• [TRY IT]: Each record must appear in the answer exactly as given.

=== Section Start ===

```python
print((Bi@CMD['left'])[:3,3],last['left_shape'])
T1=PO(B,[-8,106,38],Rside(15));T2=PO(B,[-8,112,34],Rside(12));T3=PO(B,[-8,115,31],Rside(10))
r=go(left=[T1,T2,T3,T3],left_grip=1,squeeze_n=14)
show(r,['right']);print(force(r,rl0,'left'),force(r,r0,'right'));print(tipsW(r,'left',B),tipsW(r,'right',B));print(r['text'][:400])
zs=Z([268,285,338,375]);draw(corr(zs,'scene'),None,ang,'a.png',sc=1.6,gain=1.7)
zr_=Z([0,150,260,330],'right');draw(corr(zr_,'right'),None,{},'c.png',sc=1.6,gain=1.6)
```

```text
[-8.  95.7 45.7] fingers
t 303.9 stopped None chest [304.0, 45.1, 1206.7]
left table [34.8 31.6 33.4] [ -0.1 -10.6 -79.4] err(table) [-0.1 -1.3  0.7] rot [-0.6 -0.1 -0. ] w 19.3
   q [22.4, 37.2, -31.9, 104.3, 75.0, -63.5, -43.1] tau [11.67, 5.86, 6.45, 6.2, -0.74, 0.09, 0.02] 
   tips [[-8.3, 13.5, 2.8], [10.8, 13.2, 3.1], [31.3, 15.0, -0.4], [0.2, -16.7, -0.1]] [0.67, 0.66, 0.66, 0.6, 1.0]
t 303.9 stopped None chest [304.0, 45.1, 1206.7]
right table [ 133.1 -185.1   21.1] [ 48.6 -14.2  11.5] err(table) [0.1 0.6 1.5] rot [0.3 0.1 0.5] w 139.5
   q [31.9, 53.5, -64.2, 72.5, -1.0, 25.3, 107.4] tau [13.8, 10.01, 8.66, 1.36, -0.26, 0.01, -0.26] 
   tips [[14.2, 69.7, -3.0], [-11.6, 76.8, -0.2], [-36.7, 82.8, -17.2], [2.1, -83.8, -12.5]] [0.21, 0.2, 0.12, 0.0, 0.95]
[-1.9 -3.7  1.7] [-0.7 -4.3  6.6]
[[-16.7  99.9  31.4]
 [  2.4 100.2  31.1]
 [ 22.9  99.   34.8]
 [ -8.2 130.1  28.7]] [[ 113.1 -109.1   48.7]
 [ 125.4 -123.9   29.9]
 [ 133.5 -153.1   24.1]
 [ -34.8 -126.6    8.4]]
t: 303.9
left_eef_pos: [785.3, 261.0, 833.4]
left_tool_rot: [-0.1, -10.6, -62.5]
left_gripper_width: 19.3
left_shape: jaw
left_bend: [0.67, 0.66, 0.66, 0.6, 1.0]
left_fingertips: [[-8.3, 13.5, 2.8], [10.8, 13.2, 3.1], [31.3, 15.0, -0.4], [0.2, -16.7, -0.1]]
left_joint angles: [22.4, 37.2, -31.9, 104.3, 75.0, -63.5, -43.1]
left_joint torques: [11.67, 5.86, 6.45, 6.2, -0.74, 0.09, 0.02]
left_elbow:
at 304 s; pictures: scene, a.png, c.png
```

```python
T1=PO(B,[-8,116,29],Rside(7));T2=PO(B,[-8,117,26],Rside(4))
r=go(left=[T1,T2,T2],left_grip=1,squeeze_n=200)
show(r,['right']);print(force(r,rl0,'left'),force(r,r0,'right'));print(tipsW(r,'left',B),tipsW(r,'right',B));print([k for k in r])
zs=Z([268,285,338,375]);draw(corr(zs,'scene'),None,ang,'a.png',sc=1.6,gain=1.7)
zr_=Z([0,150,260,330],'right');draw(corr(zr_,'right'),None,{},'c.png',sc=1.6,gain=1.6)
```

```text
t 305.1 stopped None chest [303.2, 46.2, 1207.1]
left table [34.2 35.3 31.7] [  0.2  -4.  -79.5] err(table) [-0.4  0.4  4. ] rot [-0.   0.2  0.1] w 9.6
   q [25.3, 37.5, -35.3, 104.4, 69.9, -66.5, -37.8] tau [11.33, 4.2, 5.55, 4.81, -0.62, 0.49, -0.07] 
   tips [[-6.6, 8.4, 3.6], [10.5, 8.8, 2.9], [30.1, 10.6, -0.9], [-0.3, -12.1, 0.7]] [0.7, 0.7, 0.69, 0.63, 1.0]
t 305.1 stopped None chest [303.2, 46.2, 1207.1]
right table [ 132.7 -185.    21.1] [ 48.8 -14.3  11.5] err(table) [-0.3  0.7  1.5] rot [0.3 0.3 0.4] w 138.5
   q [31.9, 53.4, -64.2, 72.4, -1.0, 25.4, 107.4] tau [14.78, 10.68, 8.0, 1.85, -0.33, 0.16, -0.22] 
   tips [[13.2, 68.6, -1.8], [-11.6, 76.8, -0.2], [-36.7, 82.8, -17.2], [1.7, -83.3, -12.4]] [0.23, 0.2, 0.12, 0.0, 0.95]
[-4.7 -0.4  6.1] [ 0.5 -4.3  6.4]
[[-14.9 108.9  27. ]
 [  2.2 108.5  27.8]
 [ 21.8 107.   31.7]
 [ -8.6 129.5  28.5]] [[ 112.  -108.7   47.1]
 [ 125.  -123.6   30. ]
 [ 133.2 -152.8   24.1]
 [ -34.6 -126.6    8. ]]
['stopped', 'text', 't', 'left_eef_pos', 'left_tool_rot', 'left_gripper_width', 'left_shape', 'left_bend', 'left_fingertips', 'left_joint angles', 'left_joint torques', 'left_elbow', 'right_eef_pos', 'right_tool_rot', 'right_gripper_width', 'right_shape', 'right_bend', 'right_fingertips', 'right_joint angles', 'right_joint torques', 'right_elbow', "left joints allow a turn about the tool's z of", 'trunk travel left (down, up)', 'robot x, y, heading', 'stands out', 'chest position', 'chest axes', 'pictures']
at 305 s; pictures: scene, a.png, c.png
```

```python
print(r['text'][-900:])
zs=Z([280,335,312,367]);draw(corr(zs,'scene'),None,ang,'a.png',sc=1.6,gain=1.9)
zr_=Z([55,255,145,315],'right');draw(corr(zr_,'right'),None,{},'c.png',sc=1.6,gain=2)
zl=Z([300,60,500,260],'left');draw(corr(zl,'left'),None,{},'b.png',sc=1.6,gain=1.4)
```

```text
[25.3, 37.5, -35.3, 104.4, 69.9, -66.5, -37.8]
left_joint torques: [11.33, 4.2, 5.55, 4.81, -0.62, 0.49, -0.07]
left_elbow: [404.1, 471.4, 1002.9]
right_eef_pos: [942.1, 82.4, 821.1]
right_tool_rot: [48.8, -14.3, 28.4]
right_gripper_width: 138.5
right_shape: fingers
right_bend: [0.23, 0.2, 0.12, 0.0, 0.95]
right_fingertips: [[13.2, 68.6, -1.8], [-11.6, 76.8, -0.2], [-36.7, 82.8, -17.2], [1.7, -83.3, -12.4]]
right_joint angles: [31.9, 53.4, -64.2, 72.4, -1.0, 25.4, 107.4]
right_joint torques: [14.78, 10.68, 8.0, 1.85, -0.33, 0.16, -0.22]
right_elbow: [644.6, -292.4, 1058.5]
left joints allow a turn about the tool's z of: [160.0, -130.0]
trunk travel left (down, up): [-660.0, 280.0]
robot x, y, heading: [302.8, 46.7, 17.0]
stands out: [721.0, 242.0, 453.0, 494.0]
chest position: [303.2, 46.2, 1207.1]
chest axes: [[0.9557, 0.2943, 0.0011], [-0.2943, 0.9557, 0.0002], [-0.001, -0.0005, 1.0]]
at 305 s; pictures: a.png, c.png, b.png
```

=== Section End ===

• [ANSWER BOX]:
```python
print((Bi@CMD['left'])[:3,3],last['left_shape'])
T1=PO(B,[-8,106,38],Rside(15));T2=PO(B,[-8,112,34],Rside(12));T3=PO(B,[-8,115,31],Rside(10))
r=go(left=[T1,T2,T3,T3],left_grip=1,squeeze_n=14)
show(r,['right']);print(force(r,rl0,'left'),force(r,r0,'right'));print(tipsW(r,'left',B),tipsW(r,'right',B));print(r['text'][:400])
zs=Z([268,285,338,375]);draw(corr(zs,'scene'),None,ang,'a.png',sc=1.6,gain=1.7)
zr_=Z([0,150,260,330],'right');draw(corr(zr_,'right'),None,{},'c.png',sc=1.6,gain=1.6)
```

```text
[-8.  95.7 45.7] fingers
t 303.9 stopped None chest [304.0, 45.1, 1206.7]
left table [34.8 31.6 33.4] [ -0.1 -10.6 -79.4] err(table) [-0.1 -1.3  0.7] rot [-0.6 -0.1 -0. ] w 19.3
   q [22.4, 37.2, -31.9, 104.3, 75.0, -63.5, -43.1] tau [11.67, 5.86, 6.45, 6.2, -0.74, 0.09, 0.02] 
   tips [[-8.3, 13.5, 2.8], [10.8, 13.2, 3.1], [31.3, 15.0, -0.4], [0.2, -16.7, -0.1]] [0.67, 0.66, 0.66, 0.6, 1.0]
t 303.9 stopped None chest [304.0, 45.1, 1206.7]
right table [ 133.1 -185.1   21.1] [ 48.6 -14.2  11.5] err(table) [0.1 0.6 1.5] rot [0.3 0.1 0.5] w 139.5
   q [31.9, 53.5, -64.2, 72.5, -1.0, 25.3, 107.4] tau [13.8, 10.01, 8.66, 1.36, -0.26, 0.01, -0.26] 
   tips [[14.2, 69.7, -3.0], [-11.6, 76.8, -0.2], [-36.7, 82.8, -17.2], [2.1, -83.8, -12.5]] [0.21, 0.2, 0.12, 0.0, 0.95]
[-1.9 -3.7  1.7] [-0.7 -4.3  6.6]
[[-16.7  99.9  31.4]
 [  2.4 100.2  31.1]
 [ 22.9  99.   34.8]
 [ -8.2 130.1  28.7]] [[ 113.1 -109.1   48.7]
 [ 125.4 -123.9   29.9]
 [ 133.5 -153.1   24.1]
 [ -34.8 -126.6    8.4]]
t: 303.9
left_eef_pos: [785.3, 261.0, 833.4]
left_tool_rot: [-0.1, -10.6, -62.5]
left_gripper_width: 19.3
left_shape: jaw
left_bend: [0.67, 0.66, 0.66, 0.6, 1.0]
left_fingertips: [[-8.3, 13.5, 2.8], [10.8, 13.2, 3.1], [31.3, 15.0, -0.4], [0.2, -16.7, -0.1]]
left_joint angles: [22.4, 37.2, -31.9, 104.3, 75.0, -63.5, -43.1]
left_joint torques: [11.67, 5.86, 6.45, 6.2, -0.74, 0.09, 0.02]
left_elbow:
at 304 s; pictures: scene, a.png, c.png
```

```python
T1=PO(B,[-8,116,29],Rside(7));T2=PO(B,[-8,117,26],Rside(4))
r=go(left=[T1,T2,T2],left_grip=1,squeeze_n=200)
show(r,['right']);print(force(r,rl0,'left'),force(r,r0,'right'));print(tipsW(r,'left',B),tipsW(r,'right',B));print([k for k in r])
zs=Z([268,285,338,375]);draw(corr(zs,'scene'),None,ang,'a.png',sc=1.6,gain=1.7)
zr_=Z([0,150,260,330],'right');draw(corr(zr_,'right'),None,{},'c.png',sc=1.6,gain=1.6)
```

```text
t 305.1 stopped None chest [303.2, 46.2, 1207.1]
left table [34.2 35.3 31.7] [  0.2  -4.  -79.5] err(table) [-0.4  0.4  4. ] rot [-0.   0.2  0.1] w 9.6
   q [25.3, 37.5, -35.3, 104.4, 69.9, -66.5, -37.8] tau [11.33, 4.2, 5.55, 4.81, -0.62, 0.49, -0.07] 
   tips [[-6.6, 8.4, 3.6], [10.5, 8.8, 2.9], [30.1, 10.6, -0.9], [-0.3, -12.1, 0.7]] [0.7, 0.7, 0.69, 0.63, 1.0]
t 305.1 stopped None chest [303.2, 46.2, 1207.1]
right table [ 132.7 -185.    21.1] [ 48.8 -14.3  11.5] err(table) [-0.3  0.7  1.5] rot [0.3 0.3 0.4] w 138.5
   q [31.9, 53.4, -64.2, 72.4, -1.0, 25.4, 107.4] tau [14.78, 10.68, 8.0, 1.85, -0.33, 0.16, -0.22] 
   tips [[13.2, 68.6, -1.8], [-11.6, 76.8, -0.2], [-36.7, 82.8, -17.2], [1.7, -83.3, -12.4]] [0.23, 0.2, 0.12, 0.0, 0.95]
[-4.7 -0.4  6.1] [ 0.5 -4.3  6.4]
[[-14.9 108.9  27. ]
 [  2.2 108.5  27.8]
 [ 21.8 107.   31.7]
 [ -8.6 129.5  28.5]] [[ 112.  -108.7   47.1]
 [ 125.  -123.6   30. ]
 [ 133.2 -152.8   24.1]
 [ -34.6 -126.6    8. ]]
['stopped', 'text', 't', 'left_eef_pos', 'left_tool_rot', 'left_gripper_width', 'left_shape', 'left_bend', 'left_fingertips', 'left_joint angles', 'left_joint torques', 'left_elbow', 'right_eef_pos', 'right_tool_rot', 'right_gripper_width', 'right_shape', 'right_bend', 'right_fingertips', 'right_joint angles', 'right_joint torques', 'right_elbow', "left joints allow a turn about the tool's z of", 'trunk travel left (down, up)', 'robot x, y, heading', 'stands out', 'chest position', 'chest axes', 'pictures']
at 305 s; pictures: scene, a.png, c.png
```

```python
print(r['text'][-900:])
zs=Z([280,335,312,367]);draw(corr(zs,'scene'),None,ang,'a.png',sc=1.6,gain=1.9)
zr_=Z([55,255,145,315],'right');draw(corr(zr_,'right'),None,{},'c.png',sc=1.6,gain=2)
zl=Z([300,60,500,260],'left');draw(corr(zl,'left'),None,{},'b.png',sc=1.6,gain=1.4)
```

```text
[25.3, 37.5, -35.3, 104.4, 69.9, -66.5, -37.8]
left_joint torques: [11.33, 4.2, 5.55, 4.81, -0.62, 0.49, -0.07]
left_elbow: [404.1, 471.4, 1002.9]
right_eef_pos: [942.1, 82.4, 821.1]
right_tool_rot: [48.8, -14.3, 28.4]
right_gripper_width: 138.5
right_shape: fingers
right_bend: [0.23, 0.2, 0.12, 0.0, 0.95]
right_fingertips: [[13.2, 68.6, -1.8], [-11.6, 76.8, -0.2], [-36.7, 82.8, -17.2], [1.7, -83.3, -12.4]]
right_joint angles: [31.9, 53.4, -64.2, 72.4, -1.0, 25.4, 107.4]
right_joint torques: [14.78, 10.68, 8.0, 1.85, -0.33, 0.16, -0.22]
right_elbow: [644.6, -292.4, 1058.5]
left joints allow a turn about the tool's z of: [160.0, -130.0]
trunk travel left (down, up): [-660.0, 280.0]
robot x, y, heading: [302.8, 46.7, 17.0]
stands out: [721.0, 242.0, 453.0, 494.0]
chest position: [303.2, 46.2, 1207.1]
chest axes: [[0.9557, 0.2943, 0.0011], [-0.2943, 0.9557, 0.0002], [-0.001, -0.0005, 1.0]]
at 305 s; pictures: a.png, c.png, b.png
```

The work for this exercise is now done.